少し間を置いて、もう一人の自分が答える。

「解説の私にもわかりません。経験というのは、こういうとき、あまり役に立たないようです」

自分で自分に実況され、自分で自分に解説される。

傍から見れば、なかなか惨めな絵面だ。

だが、笑えてくるので、これはこれで悪くない時間の潰し方だった。

たまに、追い抜いていく見知らぬランナーが、

「頑張ってー」

と声をかけてくれる。

一年前の東京マラソンと、まったく同じ現象が起きていた。

私は、応援される専門家になりつつあった。

そうして、経験者としての面目もなにもなく、私は同僚たちよりだいぶ遅れてゴールした。
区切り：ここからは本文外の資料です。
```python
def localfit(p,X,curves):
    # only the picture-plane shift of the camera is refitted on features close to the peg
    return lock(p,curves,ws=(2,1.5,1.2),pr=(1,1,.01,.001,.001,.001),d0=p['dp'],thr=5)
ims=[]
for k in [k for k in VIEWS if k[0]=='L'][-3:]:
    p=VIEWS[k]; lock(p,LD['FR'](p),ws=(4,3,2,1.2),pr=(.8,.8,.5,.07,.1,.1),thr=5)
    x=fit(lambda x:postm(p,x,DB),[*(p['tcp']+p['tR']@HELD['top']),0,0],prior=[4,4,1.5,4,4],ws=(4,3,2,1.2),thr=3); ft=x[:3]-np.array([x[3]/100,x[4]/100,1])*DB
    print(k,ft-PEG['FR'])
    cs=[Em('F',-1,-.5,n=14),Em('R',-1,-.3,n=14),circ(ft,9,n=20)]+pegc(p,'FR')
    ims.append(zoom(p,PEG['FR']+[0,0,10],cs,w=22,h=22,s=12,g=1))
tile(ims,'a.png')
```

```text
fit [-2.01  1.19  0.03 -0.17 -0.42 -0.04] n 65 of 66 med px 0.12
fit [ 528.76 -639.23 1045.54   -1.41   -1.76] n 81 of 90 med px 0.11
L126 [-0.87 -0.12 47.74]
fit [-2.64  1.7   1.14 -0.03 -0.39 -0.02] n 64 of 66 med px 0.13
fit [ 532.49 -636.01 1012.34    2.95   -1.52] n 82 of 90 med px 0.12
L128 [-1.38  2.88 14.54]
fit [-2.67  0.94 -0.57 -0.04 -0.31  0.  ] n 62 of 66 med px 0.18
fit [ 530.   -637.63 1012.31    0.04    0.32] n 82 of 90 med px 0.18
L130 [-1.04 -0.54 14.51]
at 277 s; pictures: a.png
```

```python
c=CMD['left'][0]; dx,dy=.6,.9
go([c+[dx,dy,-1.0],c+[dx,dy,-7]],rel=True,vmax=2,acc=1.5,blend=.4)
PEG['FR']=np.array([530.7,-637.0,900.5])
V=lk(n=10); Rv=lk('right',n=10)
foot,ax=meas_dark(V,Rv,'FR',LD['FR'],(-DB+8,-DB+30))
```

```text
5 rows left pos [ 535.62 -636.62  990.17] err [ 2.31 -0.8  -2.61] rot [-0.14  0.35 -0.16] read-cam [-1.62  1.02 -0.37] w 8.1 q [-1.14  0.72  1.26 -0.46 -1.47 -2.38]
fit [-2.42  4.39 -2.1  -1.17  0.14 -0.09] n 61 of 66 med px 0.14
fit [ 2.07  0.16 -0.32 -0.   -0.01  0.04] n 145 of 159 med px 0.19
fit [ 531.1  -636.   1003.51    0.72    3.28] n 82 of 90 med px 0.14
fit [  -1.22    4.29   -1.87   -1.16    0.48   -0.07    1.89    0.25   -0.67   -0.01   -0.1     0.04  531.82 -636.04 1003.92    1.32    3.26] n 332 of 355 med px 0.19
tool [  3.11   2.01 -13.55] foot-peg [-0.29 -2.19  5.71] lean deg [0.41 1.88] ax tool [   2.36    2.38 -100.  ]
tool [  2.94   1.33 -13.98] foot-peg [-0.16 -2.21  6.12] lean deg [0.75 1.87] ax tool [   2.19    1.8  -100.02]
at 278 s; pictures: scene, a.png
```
ゴールゲートをくぐると、先にゴールしていた3人が、拍手で迎えてくれた。

どうやら、それなりに待っていてくれたらしい。

そして、女子の同僚が紙コップを差し出してきた。

「はい、ミルクティー」

ミルクティー。

こんなに死にかけているのに、ミルクティー。

正直、最初は、

「今それ?」

と思った。

スポーツドリンクでも、水でもなく、ミルクティー。

だが、疑いながらも一口飲んだ瞬間、体が「うそでしょ」と震えた。

甘くて、まろやかで、変な生き返り方をした。

21キロ走った体に、ミルクティーがこんなに効くとは、誰も教えてくれなかった。

「なにこれ、おいしい……」

思わず、二口目、三口目と、あっという間に飲み干していた。

疲労も、置いていかれた地味な寂しさも、ミルクティーと一緒にどこかへ流れていった。

結局、全部よかったな、と思った。

戦績。

ハーフマラソン完走。

同僚3人に敗北。

ミルクティー1杯で、全部帳消し。

次のマラソンでも、

「一緒にゴールしよう」

と言われたら、たぶんまた笑顔でうなずくと思う。

そして、たぶんまた置いていかれる。